3 March 2016
During an inspection looking at part of the service
After the inspection in December 2015, we received further concerns about missed and late visits. We also received information of concern regarding the disposal of important records. As a result, we undertook a further focused inspection on 03, 09 and 15 March 2016.
We undertook this focused inspection to assess if people were safe. The visit on the 03 and 09 March was unannounced. The provider was notified prior to our visit on the 15 March 2016. This report covers our findings in relation to this inspection only. You can read the report from our last inspection by selecting the 'all reports' link for Lancaster on our website at www.cqc.org.uk.
At this inspection we judged the provider continued to be in breach of Regulation 12 Health and Social Care Act 2008 (Regulated Activities) Regulations 2014 Safe Care and Treatment and Regulation 17 Health and Social Care Act 2008 (Regulated Activities) Good Governance. The service was also in breach of Regulation 9 Health and Social Care Act 2008 (Regulated Activities) Regulations 2014 Person Centred Care and Regulation 18 Care Quality Commission (Registration) Regulations 2009 Notification of other incidents.
Lancaster is registered to provide personal care to people living in their own homes. At the time of our inspection, 31 people were receiving a personal care service. The office is based at Riverway House, which is situated between Lancaster and Morecambe. The service provides care and support for older persons, dementia care, end of life care, long-term conditions, respite care and night care.
There is a registered manager in post. A registered manager is a person who has registered with the Care Quality Commission (CQC) to manage the service. Like registered providers, they are ‘registered persons’. Registered persons have legal responsibility for meeting the requirements in the Health and Social Care Act 2008 and associated Regulations about how the service is run.
During this inspection, we looked at electronic systems and documentation that showed not all people who required support receive their scheduled visits. This left them at risk, because the provider did not provide the care and treatment identified to meet people’s needs.
Records we looked at showed people who required a service did not always receive their allocated support time. We saw that the length of time carers were due to stay with people as part of a scheduled visit had been shortened to allow staff to complete additional visits elsewhere.

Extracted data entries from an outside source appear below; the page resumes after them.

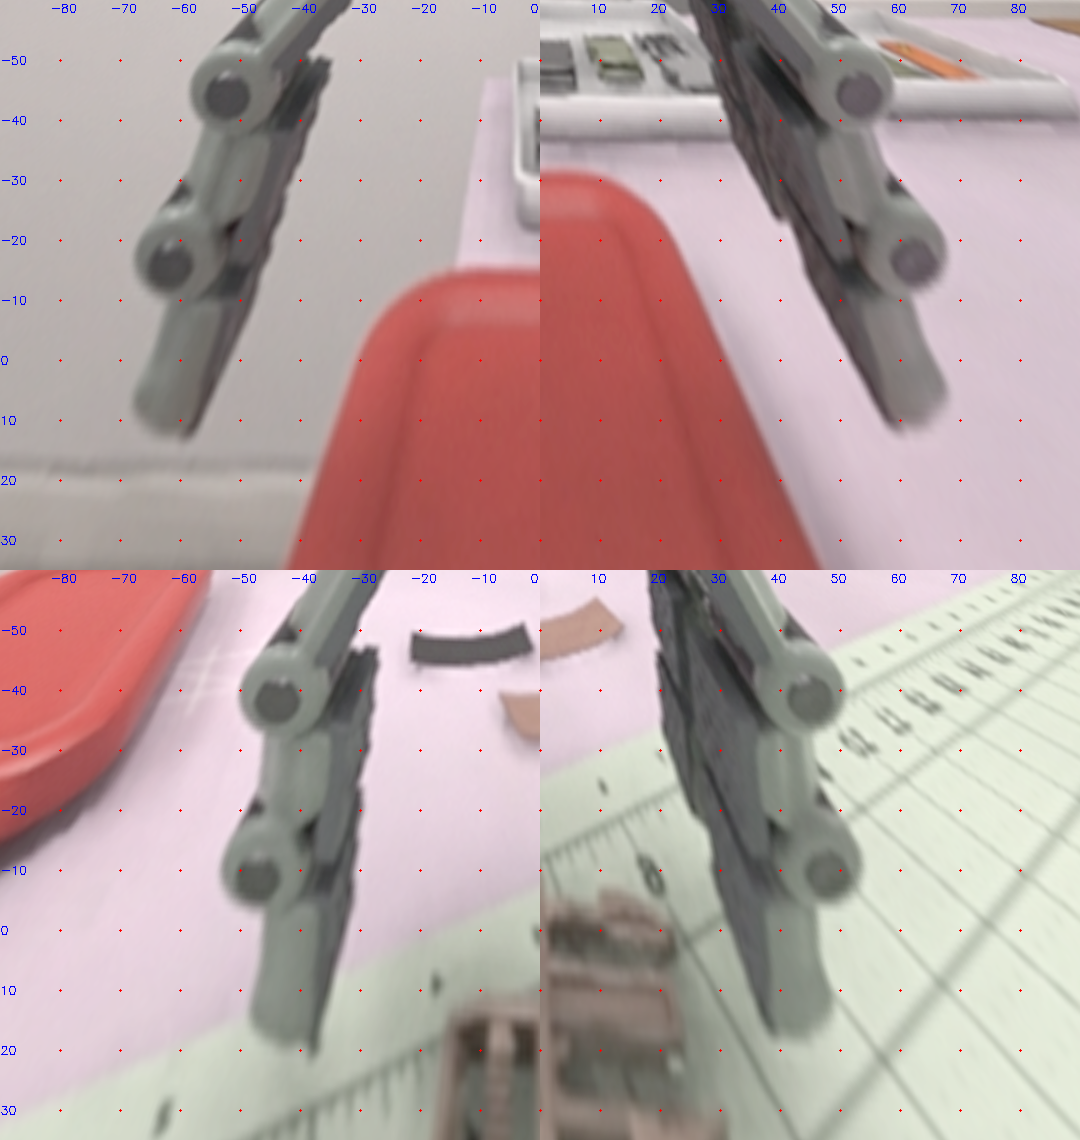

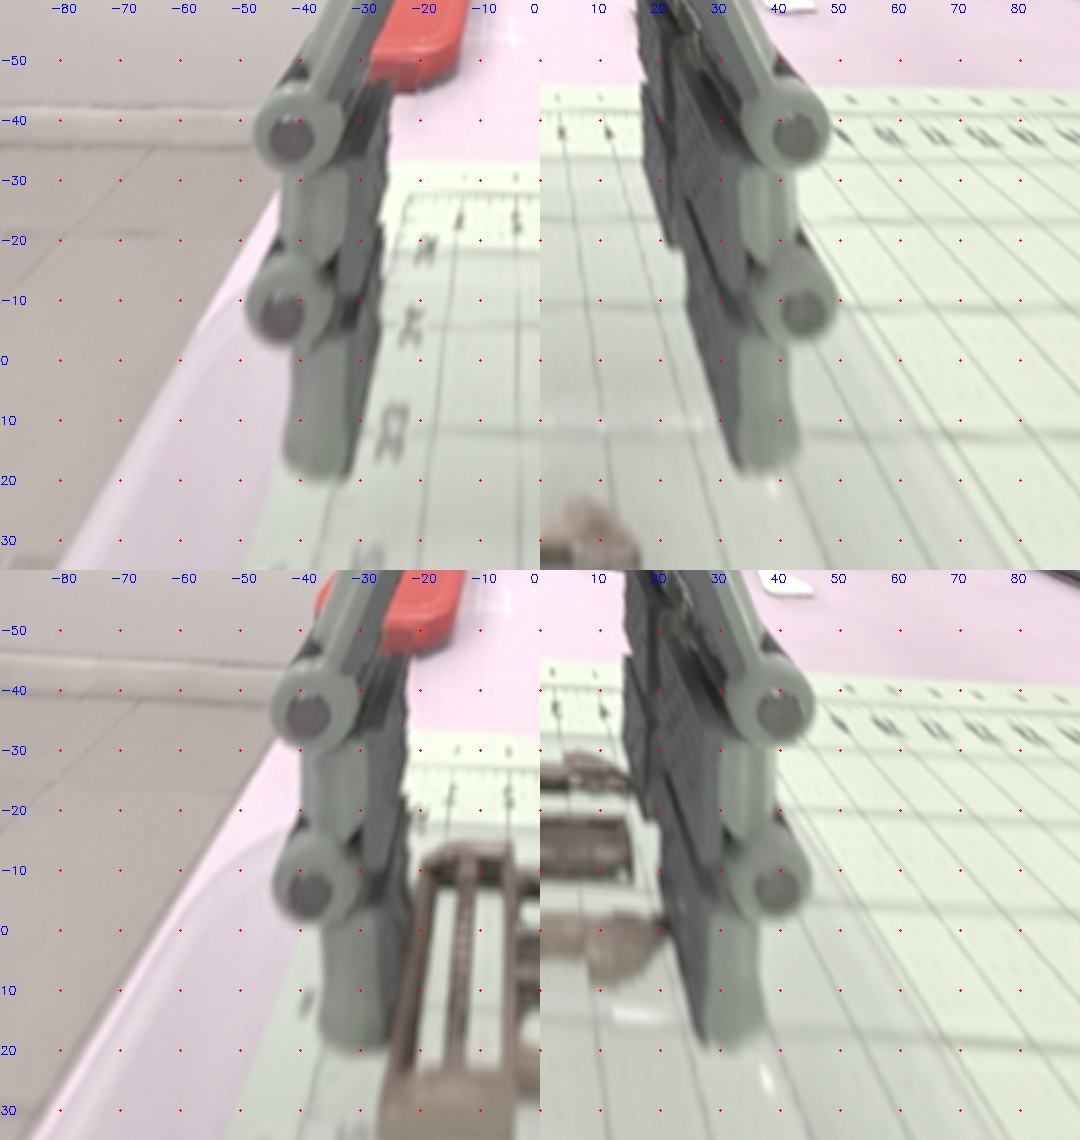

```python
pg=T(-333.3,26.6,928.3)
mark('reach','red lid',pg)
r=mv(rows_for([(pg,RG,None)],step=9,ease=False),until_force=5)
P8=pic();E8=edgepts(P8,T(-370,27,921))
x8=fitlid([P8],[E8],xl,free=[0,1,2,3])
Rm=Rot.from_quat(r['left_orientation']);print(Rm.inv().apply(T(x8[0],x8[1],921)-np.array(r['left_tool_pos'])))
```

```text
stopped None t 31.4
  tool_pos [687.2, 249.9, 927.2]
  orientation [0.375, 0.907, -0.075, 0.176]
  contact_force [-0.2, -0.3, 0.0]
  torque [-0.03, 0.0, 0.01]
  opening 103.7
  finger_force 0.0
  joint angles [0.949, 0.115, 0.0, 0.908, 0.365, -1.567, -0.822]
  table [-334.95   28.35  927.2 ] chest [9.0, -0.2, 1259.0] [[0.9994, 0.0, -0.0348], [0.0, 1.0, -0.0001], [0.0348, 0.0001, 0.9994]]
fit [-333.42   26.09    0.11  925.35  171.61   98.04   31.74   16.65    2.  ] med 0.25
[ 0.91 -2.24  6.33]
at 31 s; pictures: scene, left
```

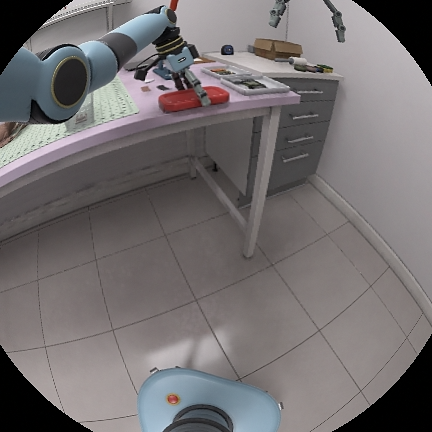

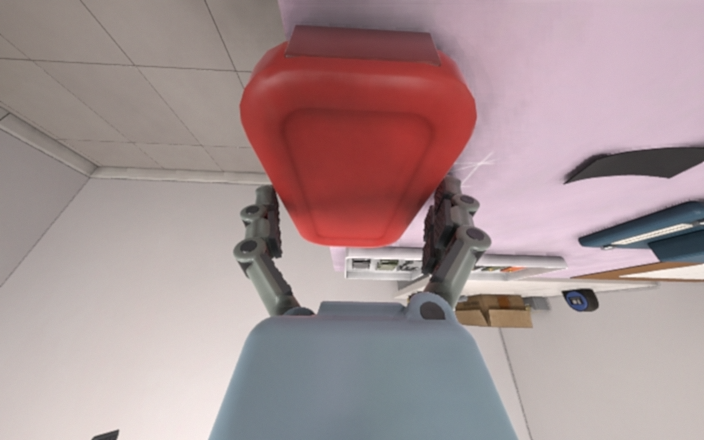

We saw examples of where people who were scheduled four visits a day, had received three visits because two of the visits had been merged. This placed vulnerable people at risk. They did not receive safe and effective support with their physical and mental health requirements.
Risks were identified with the electronic monitoring system. The system was not effective as it did not always show when visits had not occurred. When the system did show missed visits, the staff member operating the system was unable to explain why they had occurred.
People were not given the support they needed with medicines as directed within the care plans.
Ongoing medical conditions were not managed safely.
Care plans identified risks, although information was brief and lacked detail to guide staff on how to manage the risk. This placed people at risk of harm.
There were safeguarding policies and procedures in place. We saw the provider had raised a safeguarding concern with the local authority in relation to theft. They had not notified the Care Quality Commission as required.
You can see what action we told the provider to take at the back of the full version of the report.